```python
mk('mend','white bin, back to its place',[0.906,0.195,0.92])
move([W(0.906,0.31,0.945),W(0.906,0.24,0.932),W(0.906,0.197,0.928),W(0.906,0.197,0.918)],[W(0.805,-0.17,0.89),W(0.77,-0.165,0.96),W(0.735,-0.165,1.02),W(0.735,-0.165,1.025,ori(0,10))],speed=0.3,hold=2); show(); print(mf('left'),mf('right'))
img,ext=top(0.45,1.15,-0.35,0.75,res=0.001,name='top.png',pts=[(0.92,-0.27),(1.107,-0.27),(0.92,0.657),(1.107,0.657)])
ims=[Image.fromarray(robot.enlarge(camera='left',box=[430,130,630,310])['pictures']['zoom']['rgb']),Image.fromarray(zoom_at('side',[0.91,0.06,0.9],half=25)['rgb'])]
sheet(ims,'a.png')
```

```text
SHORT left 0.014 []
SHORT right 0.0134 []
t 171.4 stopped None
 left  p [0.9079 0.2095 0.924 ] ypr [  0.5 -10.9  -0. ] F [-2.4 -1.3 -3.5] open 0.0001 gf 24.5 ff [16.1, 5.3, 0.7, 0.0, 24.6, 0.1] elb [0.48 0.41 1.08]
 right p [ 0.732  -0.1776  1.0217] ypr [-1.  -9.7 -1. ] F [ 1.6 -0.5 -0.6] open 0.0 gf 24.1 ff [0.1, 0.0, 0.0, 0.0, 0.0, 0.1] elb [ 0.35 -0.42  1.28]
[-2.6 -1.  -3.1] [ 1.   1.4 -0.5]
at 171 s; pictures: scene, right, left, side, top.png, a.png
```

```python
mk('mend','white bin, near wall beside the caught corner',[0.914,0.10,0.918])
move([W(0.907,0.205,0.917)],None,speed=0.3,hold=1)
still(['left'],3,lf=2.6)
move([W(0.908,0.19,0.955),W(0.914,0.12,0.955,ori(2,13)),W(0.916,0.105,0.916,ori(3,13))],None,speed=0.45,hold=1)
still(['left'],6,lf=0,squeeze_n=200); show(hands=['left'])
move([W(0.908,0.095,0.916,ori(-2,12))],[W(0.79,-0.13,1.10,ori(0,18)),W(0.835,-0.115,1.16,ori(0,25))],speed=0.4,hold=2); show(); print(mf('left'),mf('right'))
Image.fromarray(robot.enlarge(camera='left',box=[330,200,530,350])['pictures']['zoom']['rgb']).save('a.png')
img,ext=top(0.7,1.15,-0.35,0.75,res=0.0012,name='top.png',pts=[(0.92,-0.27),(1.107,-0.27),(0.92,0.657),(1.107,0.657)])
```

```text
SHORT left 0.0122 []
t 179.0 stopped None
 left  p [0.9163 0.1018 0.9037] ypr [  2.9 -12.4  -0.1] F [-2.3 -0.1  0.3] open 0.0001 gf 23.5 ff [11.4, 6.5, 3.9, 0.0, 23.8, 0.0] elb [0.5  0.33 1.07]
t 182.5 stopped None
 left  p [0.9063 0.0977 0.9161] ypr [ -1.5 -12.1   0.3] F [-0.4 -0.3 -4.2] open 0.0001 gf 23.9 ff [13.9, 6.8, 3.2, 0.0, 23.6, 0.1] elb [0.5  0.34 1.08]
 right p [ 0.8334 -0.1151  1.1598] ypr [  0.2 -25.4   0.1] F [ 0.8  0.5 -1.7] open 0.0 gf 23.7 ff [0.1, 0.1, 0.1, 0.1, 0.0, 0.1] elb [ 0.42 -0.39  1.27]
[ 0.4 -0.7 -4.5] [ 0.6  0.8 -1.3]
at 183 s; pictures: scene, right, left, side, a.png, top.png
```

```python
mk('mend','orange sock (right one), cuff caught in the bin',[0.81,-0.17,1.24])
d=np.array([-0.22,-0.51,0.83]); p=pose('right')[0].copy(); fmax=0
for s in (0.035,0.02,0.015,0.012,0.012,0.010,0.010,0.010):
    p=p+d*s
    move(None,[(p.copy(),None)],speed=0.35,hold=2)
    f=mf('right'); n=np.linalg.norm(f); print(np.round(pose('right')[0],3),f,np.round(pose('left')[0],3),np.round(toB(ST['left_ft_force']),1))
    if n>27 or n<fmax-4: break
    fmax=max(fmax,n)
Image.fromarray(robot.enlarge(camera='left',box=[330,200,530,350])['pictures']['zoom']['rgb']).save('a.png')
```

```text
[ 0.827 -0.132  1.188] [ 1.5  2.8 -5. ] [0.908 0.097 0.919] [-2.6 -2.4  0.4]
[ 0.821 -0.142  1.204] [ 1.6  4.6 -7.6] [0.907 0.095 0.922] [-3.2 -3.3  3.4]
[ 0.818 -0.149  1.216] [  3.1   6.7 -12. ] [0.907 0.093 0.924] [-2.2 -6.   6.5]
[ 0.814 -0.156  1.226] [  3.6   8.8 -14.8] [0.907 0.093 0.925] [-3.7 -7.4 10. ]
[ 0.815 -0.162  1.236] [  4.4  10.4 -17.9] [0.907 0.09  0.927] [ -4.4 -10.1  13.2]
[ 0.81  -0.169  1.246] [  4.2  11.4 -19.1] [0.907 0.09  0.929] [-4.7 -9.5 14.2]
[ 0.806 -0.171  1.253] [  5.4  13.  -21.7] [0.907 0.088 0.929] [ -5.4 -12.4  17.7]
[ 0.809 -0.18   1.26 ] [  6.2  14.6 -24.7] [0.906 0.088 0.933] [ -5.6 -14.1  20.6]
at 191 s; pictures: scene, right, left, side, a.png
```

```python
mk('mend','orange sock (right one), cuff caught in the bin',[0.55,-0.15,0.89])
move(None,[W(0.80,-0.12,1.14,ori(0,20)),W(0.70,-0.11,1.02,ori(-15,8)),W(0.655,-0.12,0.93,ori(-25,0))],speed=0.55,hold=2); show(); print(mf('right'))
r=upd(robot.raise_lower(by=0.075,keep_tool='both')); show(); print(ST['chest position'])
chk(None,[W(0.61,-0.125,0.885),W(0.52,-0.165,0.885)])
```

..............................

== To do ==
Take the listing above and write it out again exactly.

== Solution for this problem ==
```python
mk('mend','white bin, back to its place',[0.906,0.195,0.92])
move([W(0.906,0.31,0.945),W(0.906,0.24,0.932),W(0.906,0.197,0.928),W(0.906,0.197,0.918)],[W(0.805,-0.17,0.89),W(0.77,-0.165,0.96),W(0.735,-0.165,1.02),W(0.735,-0.165,1.025,ori(0,10))],speed=0.3,hold=2); show(); print(mf('left'),mf('right'))
img,ext=top(0.45,1.15,-0.35,0.75,res=0.001,name='top.png',pts=[(0.92,-0.27),(1.107,-0.27),(0.92,0.657),(1.107,0.657)])
ims=[Image.fromarray(robot.enlarge(camera='left',box=[430,130,630,310])['pictures']['zoom']['rgb']),Image.fromarray(zoom_at('side',[0.91,0.06,0.9],half=25)['rgb'])]
sheet(ims,'a.png')
```

```text
SHORT left 0.014 []
SHORT right 0.0134 []
t 171.4 stopped None
 left  p [0.9079 0.2095 0.924 ] ypr [  0.5 -10.9  -0. ] F [-2.4 -1.3 -3.5] open 0.0001 gf 24.5 ff [16.1, 5.3, 0.7, 0.0, 24.6, 0.1] elb [0.48 0.41 1.08]
 right p [ 0.732  -0.1776  1.0217] ypr [-1.  -9.7 -1. ] F [ 1.6 -0.5 -0.6] open 0.0 gf 24.1 ff [0.1, 0.0, 0.0, 0.0, 0.0, 0.1] elb [ 0.35 -0.42  1.28]
[-2.6 -1.  -3.1] [ 1.   1.4 -0.5]
at 171 s; pictures: scene, right, left, side, top.png, a.png
```

```python
mk('mend','white bin, near wall beside the caught corner',[0.914,0.10,0.918])
move([W(0.907,0.205,0.917)],None,speed=0.3,hold=1)
still(['left'],3,lf=2.6)
move([W(0.908,0.19,0.955),W(0.914,0.12,0.955,ori(2,13)),W(0.916,0.105,0.916,ori(3,13))],None,speed=0.45,hold=1)
still(['left'],6,lf=0,squeeze_n=200); show(hands=['left'])
move([W(0.908,0.095,0.916,ori(-2,12))],[W(0.79,-0.13,1.10,ori(0,18)),W(0.835,-0.115,1.16,ori(0,25))],speed=0.4,hold=2); show(); print(mf('left'),mf('right'))
Image.fromarray(robot.enlarge(camera='left',box=[330,200,530,350])['pictures']['zoom']['rgb']).save('a.png')
img,ext=top(0.7,1.15,-0.35,0.75,res=0.0012,name='top.png',pts=[(0.92,-0.27),(1.107,-0.27),(0.92,0.657),(1.107,0.657)])
```

```text
SHORT left 0.0122 []
t 179.0 stopped None
 left  p [0.9163 0.1018 0.9037] ypr [  2.9 -12.4  -0.1] F [-2.3 -0.1  0.3] open 0.0001 gf 23.5 ff [11.4, 6.5, 3.9, 0.0, 23.8, 0.0] elb [0.5  0.33 1.07]
t 182.5 stopped None
 left  p [0.9063 0.0977 0.9161] ypr [ -1.5 -12.1   0.3] F [-0.4 -0.3 -4.2] open 0.0001 gf 23.9 ff [13.9, 6.8, 3.2, 0.0, 23.6, 0.1] elb [0.5  0.34 1.08]
 right p [ 0.8334 -0.1151  1.1598] ypr [  0.2 -25.4   0.1] F [ 0.8  0.5 -1.7] open 0.0 gf 23.7 ff [0.1, 0.1, 0.1, 0.1, 0.0, 0.1] elb [ 0.42 -0.39  1.27]
[ 0.4 -0.7 -4.5] [ 0.6  0.8 -1.3]
at 183 s; pictures: scene, right, left, side, a.png, top.png
```

```python
mk('mend','orange sock (right one), cuff caught in the bin',[0.81,-0.17,1.24])
d=np.array([-0.22,-0.51,0.83]); p=pose('right')[0].copy(); fmax=0
for s in (0.035,0.02,0.015,0.012,0.012,0.010,0.010,0.010):
    p=p+d*s
    move(None,[(p.copy(),None)],speed=0.35,hold=2)
    f=mf('right'); n=np.linalg.norm(f); print(np.round(pose('right')[0],3),f,np.round(pose('left')[0],3),np.round(toB(ST['left_ft_force']),1))
    if n>27 or n<fmax-4: break
    fmax=max(fmax,n)
Image.fromarray(robot.enlarge(camera='left',box=[330,200,530,350])['pictures']['zoom']['rgb']).save('a.png')
```

```text
[ 0.827 -0.132  1.188] [ 1.5  2.8 -5. ] [0.908 0.097 0.919] [-2.6 -2.4  0.4]
[ 0.821 -0.142  1.204] [ 1.6  4.6 -7.6] [0.907 0.095 0.922] [-3.2 -3.3  3.4]
[ 0.818 -0.149  1.216] [  3.1   6.7 -12. ] [0.907 0.093 0.924] [-2.2 -6.   6.5]
[ 0.814 -0.156  1.226] [  3.6   8.8 -14.8] [0.907 0.093 0.925] [-3.7 -7.4 10. ]
[ 0.815 -0.162  1.236] [  4.4  10.4 -17.9] [0.907 0.09  0.927] [ -4.4 -10.1  13.2]
[ 0.81  -0.169  1.246] [  4.2  11.4 -19.1] [0.907 0.09  0.929] [-4.7 -9.5 14.2]
[ 0.806 -0.171  1.253] [  5.4  13.  -21.7] [0.907 0.088 0.929] [ -5.4 -12.4  17.7]
[ 0.809 -0.18   1.26 ] [  6.2  14.6 -24.7] [0.906 0.088 0.933] [ -5.6 -14.1  20.6]
at 191 s; pictures: scene, right, left, side, a.png
```

```python
mk('mend','orange sock (right one), cuff caught in the bin',[0.55,-0.15,0.89])
move(None,[W(0.80,-0.12,1.14,ori(0,20)),W(0.70,-0.11,1.02,ori(-15,8)),W(0.655,-0.12,0.93,ori(-25,0))],speed=0.55,hold=2); show(); print(mf('right'))
r=upd(robot.raise_lower(by=0.075,keep_tool='both')); show(); print(ST['chest position'])
chk(None,[W(0.61,-0.125,0.885),W(0.52,-0.165,0.885)])
```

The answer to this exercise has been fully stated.